= N. Ponnappa =

Cartoonist

  Nala Ponnappa is a freelance cartoonist. His works have appeared in many major journals of India over the decades.

==Early life and education==
Ponnappa is a Kodava (Coorg) born in Mangalore in 1948 as the son of Nadikerianda C 'Mittoo' Subbaiah and (nee Neravanda) Ponnamma, both school teachers. His paternal grandfather was Nadikerianda Chinnappa, the compiler of the Pattole Palame. Ponnappa's early education was in Mangalore, Pune, and Chennai.
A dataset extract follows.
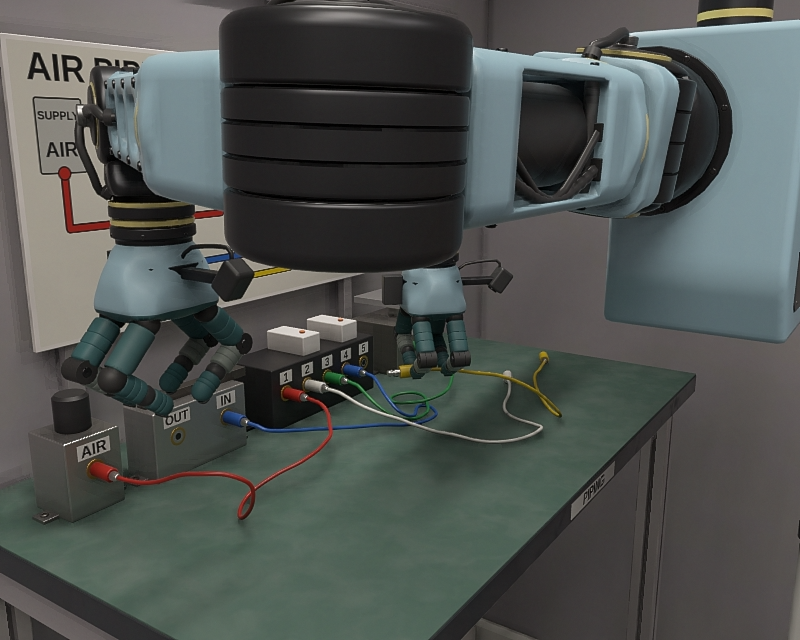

He graduated in architecture and went to Chicago for higher studies, where he first started drawing cartoons for his college magazine.

==Career==
After a 11-year stint from 1970 to 1981 as an architect in Chennai where he worked for Geoffrey Bawa, and in Delhi, and Lagos, he switched to cartooning full time. In India his cartoons first appeared in India Today, in 1976.

==Awards==
He has won awards for cartooning both in India and abroad. He was a member of the jury for an International Cartoon competition held in Germany on Humankind and Energy. He is the recipient of the Karnataka State Rajyotsava Award. He has won international recognition in cartoon competitions in various countries such as South Korea, Romania, Germany, and Japan. In 2006, he was awarded the title 'Coorg person of the year'.

==Personal life==
He has held cartoon workshops in Bangalore where he stayed for long. He now resides in Goa with his wife Jyoti Shetty.